There's a lot I could say about Mass Effect; for now I'll stick to one little detail, the conversation system. It might sound odd, in a game full of space exploration, gunfights, and crazy alien worlds, but this is what I was looking forward to trying out the most, and I can say that it delivered everything I expected.

The remarkable thing about Mass Effect's conversation system is that it is not a "revolutionary" change. In most games where you're allegedly supposed to be talking to other characters, conversation is done through a traditional dialog tree, and has been for probably decades at this point -- at least since the first point-and-click adventure games. You pick something to say off a menu, then the NPC responds, then you get a new menu and pick something else, the NPC responds to that, and so on until one or the other of you draws a gun. Although simple, this does the job, and certainly nobody's been able to come up with a better solution yet.

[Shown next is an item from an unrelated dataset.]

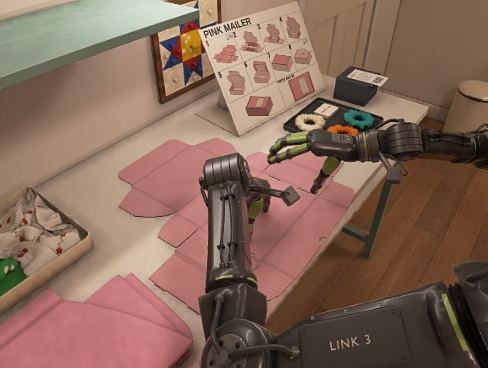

The dialog tree did take a hit, though, when games moved to full voice-overs and fully animated characters (as opposed to merely printing the responses in text format.) Now, a standard dialog tree has become rather awkward, because the conversation runs like this:

1. NPC says something.
2. A list of your options appears on the screen. Each option is a complete line of dialog the hero will say.
3. You read the options and choose one, while the NPC and the hero stand around staring at each other.
4. Having selected an option, you now sit and wait while the hero's voice actor recites the exact same line you just picked.
5. Repeat ten million times.

I'd never quite realized it, but this is absurd, and this is the problem that Mass Effect's system solves. It does two simple things:

1. Instead of the full line of dialog, the list of options shows just a brief summary -- usually only three words or so -- of what the option will make Commander Shepard say. Adding to your ability to choose quickly, the options appear on a simple wheel where the position of the choice adds additional information on how friendly and/or direct your tone will be.
2. The option wheel appears well before the other party has finished speaking, but after the gist of it is pretty clear, so you can queue up your response to go off as soon as it's Shepard's turn to speak.

This doesn't sound like much, but in action it's a revelation. When the other party in the conversation is done talking, you've already been able to see your options, pick one, and select it, so Shepard replies immediately, and not only that but "your" dialog is still interesting to hear as you don't actually know what specifically "you" will say until it is said. (Granted that the summaries aren't always perfect with the result that Commander Shepard comes out with some pretty startling things on occasion, but that's really an implementation detail.) The resulting conversation flows smoothly without any awkward pauses and holds the player's attention and interest the whole time. It's a beautiful refinement of the dialog tree system and I'm honestly going to have a harder time in the future with games that do it the old-fashioned way.